Next Token Is Enough: Realistic Image Quality and Aesthetic Scoring with Multimodal Large Language Model
Mingxing Li, Rui Wang, Lei Sun, Yancheng Bai, Xiangxiang Chu
2025-03-11
Summary
This paper talks about a new AI method that uses advanced language-image models to score how good or beautiful user-uploaded photos are, by breaking down ratings into detailed aspects like clarity, subject focus, and composition.
What's the problem?
Rating photos with a single number oversimplifies how people judge images, and it’s hard to get AI models to output precise scores that match human opinions.
What's the solution?
The method uses a dataset (RealQA) with 14,715 photos rated on 10 detailed features, and trains AI to predict scores by focusing on extra decimal points and using step-by-step reasoning to mimic how humans analyze images.
Why it matters?
This helps apps like photo editors or social media platforms automatically pick the best images by understanding detailed quality factors, making automatic ratings more accurate and trustworthy.
Abstract
The rapid expansion of mobile internet has resulted in a substantial increase in user-generated content (UGC) images, thereby making the thorough assessment of UGC images both urgent and essential.
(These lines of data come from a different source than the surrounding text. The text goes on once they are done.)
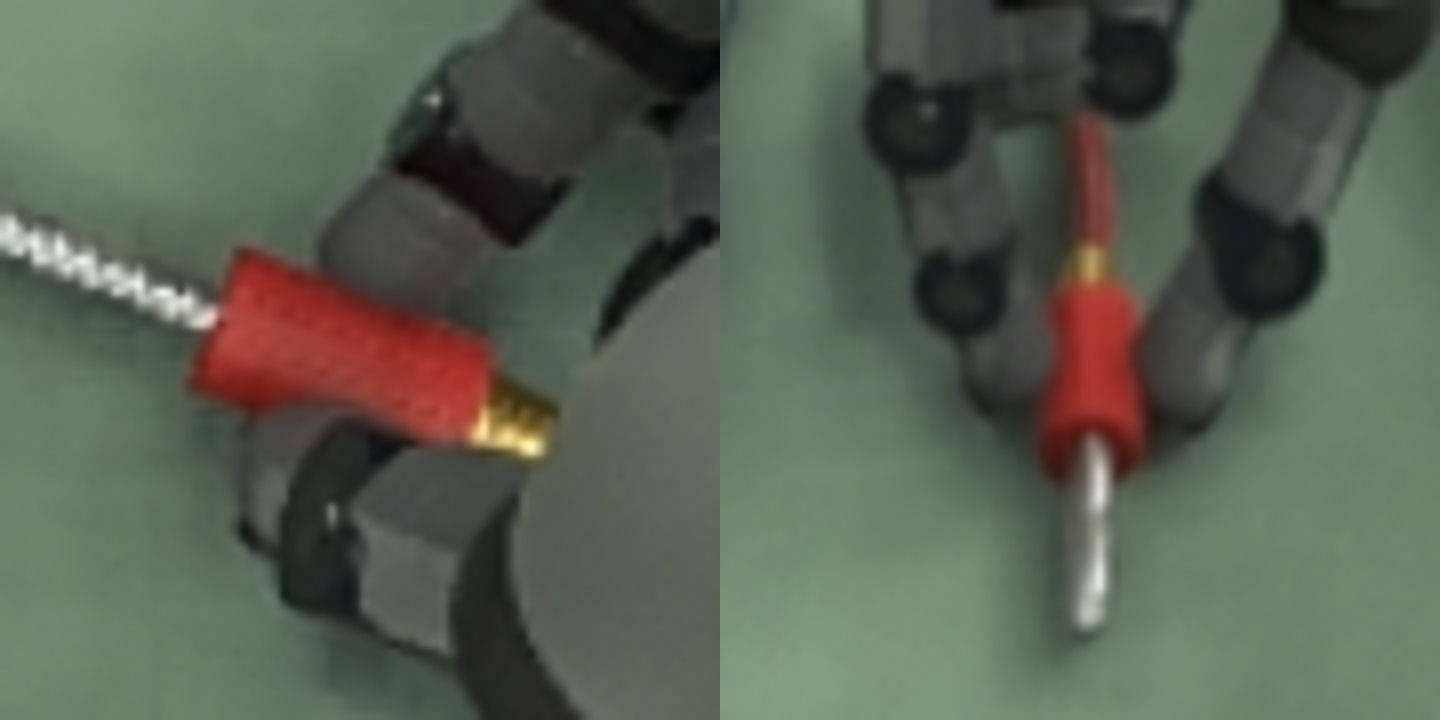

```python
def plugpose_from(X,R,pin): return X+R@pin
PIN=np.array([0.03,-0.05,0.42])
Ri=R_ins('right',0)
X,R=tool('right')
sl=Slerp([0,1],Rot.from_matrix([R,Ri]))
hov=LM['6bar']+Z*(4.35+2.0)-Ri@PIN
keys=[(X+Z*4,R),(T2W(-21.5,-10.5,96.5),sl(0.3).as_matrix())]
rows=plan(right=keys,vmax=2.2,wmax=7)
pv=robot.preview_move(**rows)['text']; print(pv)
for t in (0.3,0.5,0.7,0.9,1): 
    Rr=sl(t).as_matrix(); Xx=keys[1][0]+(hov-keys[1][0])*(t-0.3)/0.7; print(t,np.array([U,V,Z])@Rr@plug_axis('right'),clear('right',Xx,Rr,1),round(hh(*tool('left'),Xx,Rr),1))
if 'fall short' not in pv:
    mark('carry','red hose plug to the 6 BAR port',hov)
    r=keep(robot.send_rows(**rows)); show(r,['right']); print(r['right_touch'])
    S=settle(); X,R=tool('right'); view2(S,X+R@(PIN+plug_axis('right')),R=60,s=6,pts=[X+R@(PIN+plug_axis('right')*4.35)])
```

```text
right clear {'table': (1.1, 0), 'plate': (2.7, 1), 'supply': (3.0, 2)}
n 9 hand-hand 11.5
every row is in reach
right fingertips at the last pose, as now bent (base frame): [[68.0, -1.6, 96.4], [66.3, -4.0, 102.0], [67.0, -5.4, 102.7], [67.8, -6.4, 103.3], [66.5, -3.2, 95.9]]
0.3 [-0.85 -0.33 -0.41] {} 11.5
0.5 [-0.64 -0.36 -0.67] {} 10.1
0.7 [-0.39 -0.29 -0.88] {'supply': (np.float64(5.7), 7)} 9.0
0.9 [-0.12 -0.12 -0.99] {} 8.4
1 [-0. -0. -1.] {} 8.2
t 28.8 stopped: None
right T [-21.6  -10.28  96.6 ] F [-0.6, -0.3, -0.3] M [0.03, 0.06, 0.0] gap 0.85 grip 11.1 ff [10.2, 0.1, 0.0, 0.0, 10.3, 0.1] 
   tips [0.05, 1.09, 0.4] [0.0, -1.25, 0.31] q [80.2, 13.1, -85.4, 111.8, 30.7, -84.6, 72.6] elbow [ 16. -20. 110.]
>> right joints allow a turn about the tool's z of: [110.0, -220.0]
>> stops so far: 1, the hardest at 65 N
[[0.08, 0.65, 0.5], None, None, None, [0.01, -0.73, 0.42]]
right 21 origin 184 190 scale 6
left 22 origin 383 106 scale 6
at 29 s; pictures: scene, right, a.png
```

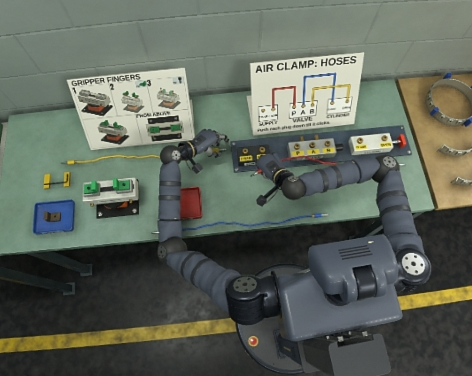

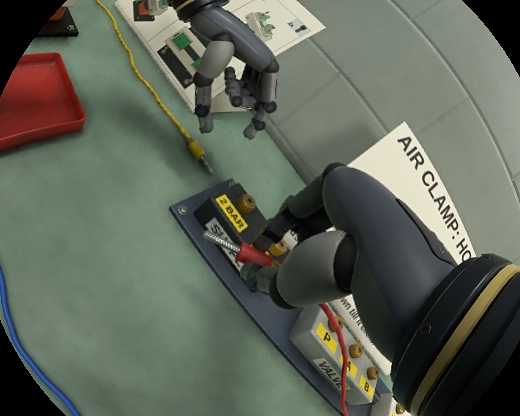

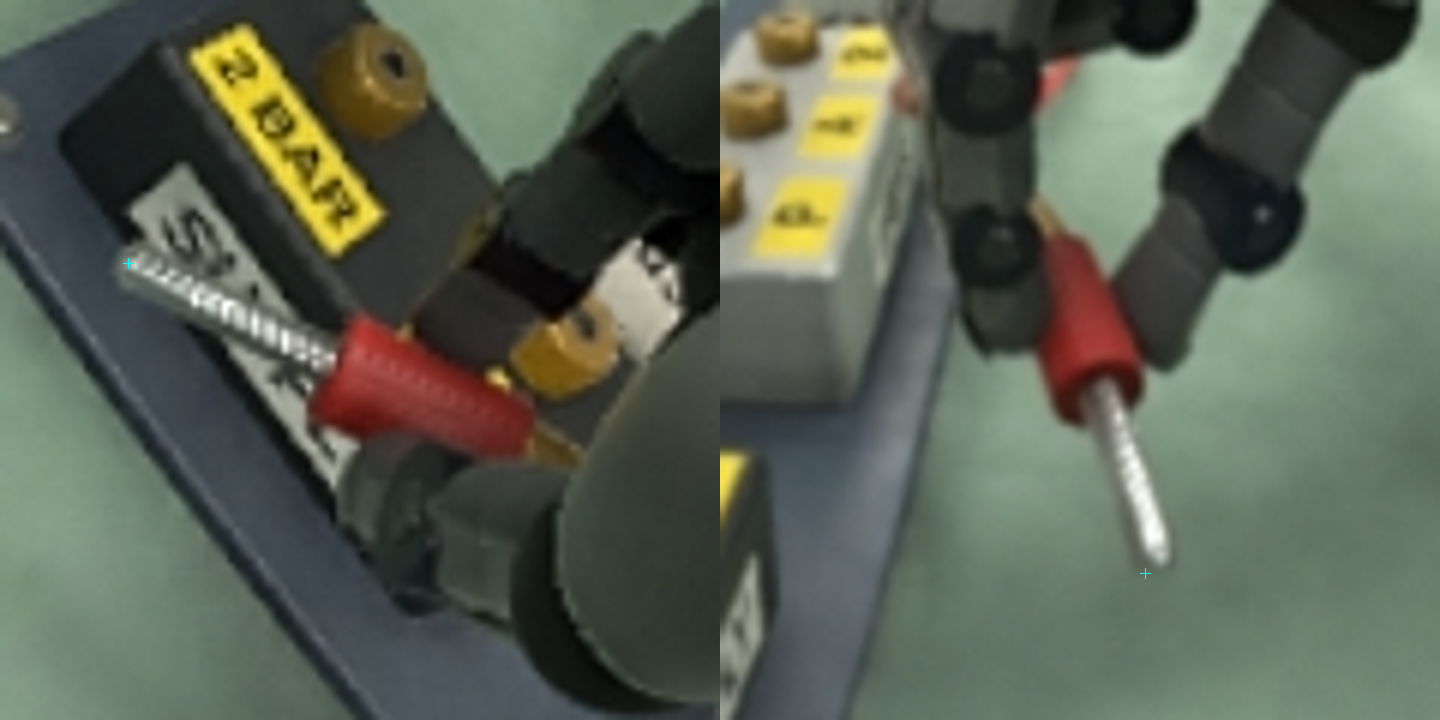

Recently, multimodal large language models (MLLMs) have shown great potential in image quality assessment (IQA) and image aesthetic assessment (IAA). Despite this progress, effectively scoring the quality and aesthetics of UGC images still faces two main challenges: 1) A single score is inadequate to capture the hierarchical human perception. 2) How to use MLLMs to output numerical scores, such as mean opinion scores (MOS), remains an open question. To address these challenges, we introduce a novel dataset, named Realistic image Quality and Aesthetic (RealQA), including 14,715 UGC images, each of which is annoted with 10 fine-grained attributes. These attributes span three levels: low level (e.g., image clarity), middle level (e.g., subject integrity) and high level (e.g., composition). Besides, we conduct a series of in-depth and comprehensive investigations into how to effectively predict numerical scores using MLLMs. Surprisingly, by predicting just two extra significant digits, the next token paradigm can achieve SOTA performance. Furthermore, with the help of chain of thought (CoT) combined with the learnt fine-grained attributes, the proposed method can outperform SOTA methods on five public datasets for IQA and IAA with superior interpretability and show strong zero-shot generalization for video quality assessment (VQA). The code and dataset will be released.